While working for the New England Writers’ Association, Mrs. Passi was continually exposed to the work of accomplished poets, and her own poetry began to flourish. In 1998 she came to MUM to teach creative writing. Over the past 20 years she has developed and taught a variety of courses, including creative process, graphic narrative, poetry, poetry and transcendence, memoir writing, personal essay, fiction, and travel writing.

Mrs. Passi is director of MUM’s undergraduate Creative Writing Program and is currently developing an MFA in Creative Writing, which will be a sister program to the low residency David Lynch MFA in Screenwriting directed by Dorothy Rompalske. Mrs. Passi is also recipient of the MUM alumni award and three student appreciation awards.

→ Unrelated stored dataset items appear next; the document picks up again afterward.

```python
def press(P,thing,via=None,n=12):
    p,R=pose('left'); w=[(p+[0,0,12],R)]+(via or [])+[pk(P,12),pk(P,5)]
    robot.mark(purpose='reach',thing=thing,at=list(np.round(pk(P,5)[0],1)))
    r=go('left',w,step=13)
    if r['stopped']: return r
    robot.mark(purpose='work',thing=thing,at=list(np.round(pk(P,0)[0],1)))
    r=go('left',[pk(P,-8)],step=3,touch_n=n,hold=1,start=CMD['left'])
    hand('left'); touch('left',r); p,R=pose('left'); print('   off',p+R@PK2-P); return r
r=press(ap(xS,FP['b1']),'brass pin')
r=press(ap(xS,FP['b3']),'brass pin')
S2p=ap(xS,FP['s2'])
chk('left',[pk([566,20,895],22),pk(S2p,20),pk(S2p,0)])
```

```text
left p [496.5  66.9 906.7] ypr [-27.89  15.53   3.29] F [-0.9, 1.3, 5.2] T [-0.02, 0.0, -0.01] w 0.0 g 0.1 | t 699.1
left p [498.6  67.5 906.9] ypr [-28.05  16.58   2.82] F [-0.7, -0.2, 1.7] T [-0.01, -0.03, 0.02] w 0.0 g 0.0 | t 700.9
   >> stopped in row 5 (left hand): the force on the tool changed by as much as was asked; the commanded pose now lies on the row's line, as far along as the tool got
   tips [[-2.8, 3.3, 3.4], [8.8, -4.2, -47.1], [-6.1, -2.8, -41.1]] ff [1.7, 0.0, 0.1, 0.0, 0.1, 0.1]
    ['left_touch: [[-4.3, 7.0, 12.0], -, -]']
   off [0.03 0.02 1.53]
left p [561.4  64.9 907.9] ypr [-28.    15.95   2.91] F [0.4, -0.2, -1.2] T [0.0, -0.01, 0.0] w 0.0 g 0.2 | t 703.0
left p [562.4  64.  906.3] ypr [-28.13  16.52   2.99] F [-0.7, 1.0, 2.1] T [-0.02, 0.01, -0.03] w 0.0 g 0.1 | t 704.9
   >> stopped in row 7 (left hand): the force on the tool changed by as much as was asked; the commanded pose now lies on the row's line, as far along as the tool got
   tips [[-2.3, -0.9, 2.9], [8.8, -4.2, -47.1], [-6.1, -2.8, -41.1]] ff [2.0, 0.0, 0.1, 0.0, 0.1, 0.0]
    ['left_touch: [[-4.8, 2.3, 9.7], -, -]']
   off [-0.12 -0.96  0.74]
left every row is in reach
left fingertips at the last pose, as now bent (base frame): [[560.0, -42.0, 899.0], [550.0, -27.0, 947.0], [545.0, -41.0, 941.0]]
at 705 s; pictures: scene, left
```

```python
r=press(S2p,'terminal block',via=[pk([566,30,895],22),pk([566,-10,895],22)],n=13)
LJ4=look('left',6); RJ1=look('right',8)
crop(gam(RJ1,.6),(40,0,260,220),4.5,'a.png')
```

Mrs. Passi often draws inspiration from her personal and spiritual experiences, family, and nature. “All these years of practicing TM definitely had a big impact on my writing,” she said. “There is always something in me that is fascinated with the transcendent, something silent or empty at the heart of things, and all my poems dance around that.”

She is currently completing her first book of poetry, as well as a chapbook of a personal essay that was a finalist in the 2014 Jeffrey E. Smith Editor’s Prize of The Missouri Review. Her tale is based on a true story of her father’s best friend, a Frisian farmer who developed a friendship with a wild swan that followed him around after the death of his daughter.